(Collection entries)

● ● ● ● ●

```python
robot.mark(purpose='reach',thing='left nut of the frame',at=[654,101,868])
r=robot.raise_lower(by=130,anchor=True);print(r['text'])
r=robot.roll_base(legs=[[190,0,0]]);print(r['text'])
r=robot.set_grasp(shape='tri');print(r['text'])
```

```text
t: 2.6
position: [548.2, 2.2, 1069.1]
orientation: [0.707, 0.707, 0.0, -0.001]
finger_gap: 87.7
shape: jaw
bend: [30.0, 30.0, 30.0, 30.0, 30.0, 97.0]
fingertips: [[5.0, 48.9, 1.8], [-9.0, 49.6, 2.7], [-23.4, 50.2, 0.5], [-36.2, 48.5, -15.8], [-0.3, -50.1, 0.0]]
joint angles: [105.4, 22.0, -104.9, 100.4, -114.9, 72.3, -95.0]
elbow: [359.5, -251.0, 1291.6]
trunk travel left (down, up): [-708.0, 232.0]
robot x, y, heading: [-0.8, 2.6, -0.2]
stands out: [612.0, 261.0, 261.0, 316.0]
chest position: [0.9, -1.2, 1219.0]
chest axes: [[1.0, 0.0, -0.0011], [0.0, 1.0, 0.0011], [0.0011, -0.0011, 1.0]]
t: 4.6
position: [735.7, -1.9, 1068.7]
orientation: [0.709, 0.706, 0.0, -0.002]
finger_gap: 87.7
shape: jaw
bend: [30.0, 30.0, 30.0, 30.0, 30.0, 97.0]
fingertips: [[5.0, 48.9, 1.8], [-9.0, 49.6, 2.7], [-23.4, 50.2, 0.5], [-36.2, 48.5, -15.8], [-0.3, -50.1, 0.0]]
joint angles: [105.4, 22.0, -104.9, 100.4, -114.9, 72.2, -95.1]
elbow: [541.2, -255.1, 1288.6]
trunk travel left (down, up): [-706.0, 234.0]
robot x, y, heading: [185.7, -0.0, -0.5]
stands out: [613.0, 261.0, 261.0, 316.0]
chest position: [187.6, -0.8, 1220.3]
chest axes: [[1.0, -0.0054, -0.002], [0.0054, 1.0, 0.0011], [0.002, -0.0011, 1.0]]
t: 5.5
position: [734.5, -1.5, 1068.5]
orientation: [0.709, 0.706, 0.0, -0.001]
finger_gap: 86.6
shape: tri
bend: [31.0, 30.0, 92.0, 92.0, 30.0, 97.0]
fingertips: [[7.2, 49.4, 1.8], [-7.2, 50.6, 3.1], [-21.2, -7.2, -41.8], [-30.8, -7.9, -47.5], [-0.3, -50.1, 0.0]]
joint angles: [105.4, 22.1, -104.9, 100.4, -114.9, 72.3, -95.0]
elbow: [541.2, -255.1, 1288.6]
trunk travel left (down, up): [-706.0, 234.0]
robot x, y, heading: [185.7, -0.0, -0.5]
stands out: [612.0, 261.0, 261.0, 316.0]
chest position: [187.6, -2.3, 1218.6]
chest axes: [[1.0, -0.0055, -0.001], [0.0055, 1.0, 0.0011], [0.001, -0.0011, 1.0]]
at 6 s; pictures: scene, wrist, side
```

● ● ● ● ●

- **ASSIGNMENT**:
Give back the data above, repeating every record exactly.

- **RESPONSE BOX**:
```python
robot.mark(purpose='reach',thing='left nut of the frame',at=[654,101,868])
r=robot.raise_lower(by=130,anchor=True);print(r['text'])
r=robot.roll_base(legs=[[190,0,0]]);print(r['text'])
r=robot.set_grasp(shape='tri');print(r['text'])
```

```text
t: 2.6
position: [548.2, 2.2, 1069.1]
orientation: [0.707, 0.707, 0.0, -0.001]
finger_gap: 87.7
shape: jaw
bend: [30.0, 30.0, 30.0, 30.0, 30.0, 97.0]
fingertips: [[5.0, 48.9, 1.8], [-9.0, 49.6, 2.7], [-23.4, 50.2, 0.5], [-36.2, 48.5, -15.8], [-0.3, -50.1, 0.0]]
joint angles: [105.4, 22.0, -104.9, 100.4, -114.9, 72.3, -95.0]
elbow: [359.5, -251.0, 1291.6]
trunk travel left (down, up): [-708.0, 232.0]
robot x, y, heading: [-0.8, 2.6, -0.2]
stands out: [612.0, 261.0, 261.0, 316.0]
chest position: [0.9, -1.2, 1219.0]
chest axes: [[1.0, 0.0, -0.0011], [0.0, 1.0, 0.0011], [0.0011, -0.0011, 1.0]]
t: 4.6
position: [735.7, -1.9, 1068.7]
orientation: [0.709, 0.706, 0.0, -0.002]
finger_gap: 87.7
shape: jaw
bend: [30.0, 30.0, 30.0, 30.0, 30.0, 97.0]
fingertips: [[5.0, 48.9, 1.8], [-9.0, 49.6, 2.7], [-23.4, 50.2, 0.5], [-36.2, 48.5, -15.8], [-0.3, -50.1, 0.0]]
joint angles: [105.4, 22.0, -104.9, 100.4, -114.9, 72.2, -95.1]
elbow: [541.2, -255.1, 1288.6]
trunk travel left (down, up): [-706.0, 234.0]
robot x, y, heading: [185.7, -0.0, -0.5]
stands out: [613.0, 261.0, 261.0, 316.0]
chest position: [187.6, -0.8, 1220.3]
chest axes: [[1.0, -0.0054, -0.002], [0.0054, 1.0, 0.0011], [0.002, -0.0011, 1.0]]
t: 5.5
position: [734.5, -1.5, 1068.5]
orientation: [0.709, 0.706, 0.0, -0.001]
finger_gap: 86.6
shape: tri
bend: [31.0, 30.0, 92.0, 92.0, 30.0, 97.0]
fingertips: [[7.2, 49.4, 1.8], [-7.2, 50.6, 3.1], [-21.2, -7.2, -41.8], [-30.8, -7.9, -47.5], [-0.3, -50.1, 0.0]]
joint angles: [105.4, 22.1, -104.9, 100.4, -114.9, 72.3, -95.0]
elbow: [541.2, -255.1, 1288.6]
trunk travel left (down, up): [-706.0, 234.0]
robot x, y, heading: [185.7, -0.0, -0.5]
stands out: [612.0, 261.0, 261.0, 316.0]
chest position: [187.6, -2.3, 1218.6]
chest axes: [[1.0, -0.0055, -0.001], [0.0055, 1.0, 0.0011], [0.001, -0.0011, 1.0]]
at 6 s; pictures: scene, wrist, side
```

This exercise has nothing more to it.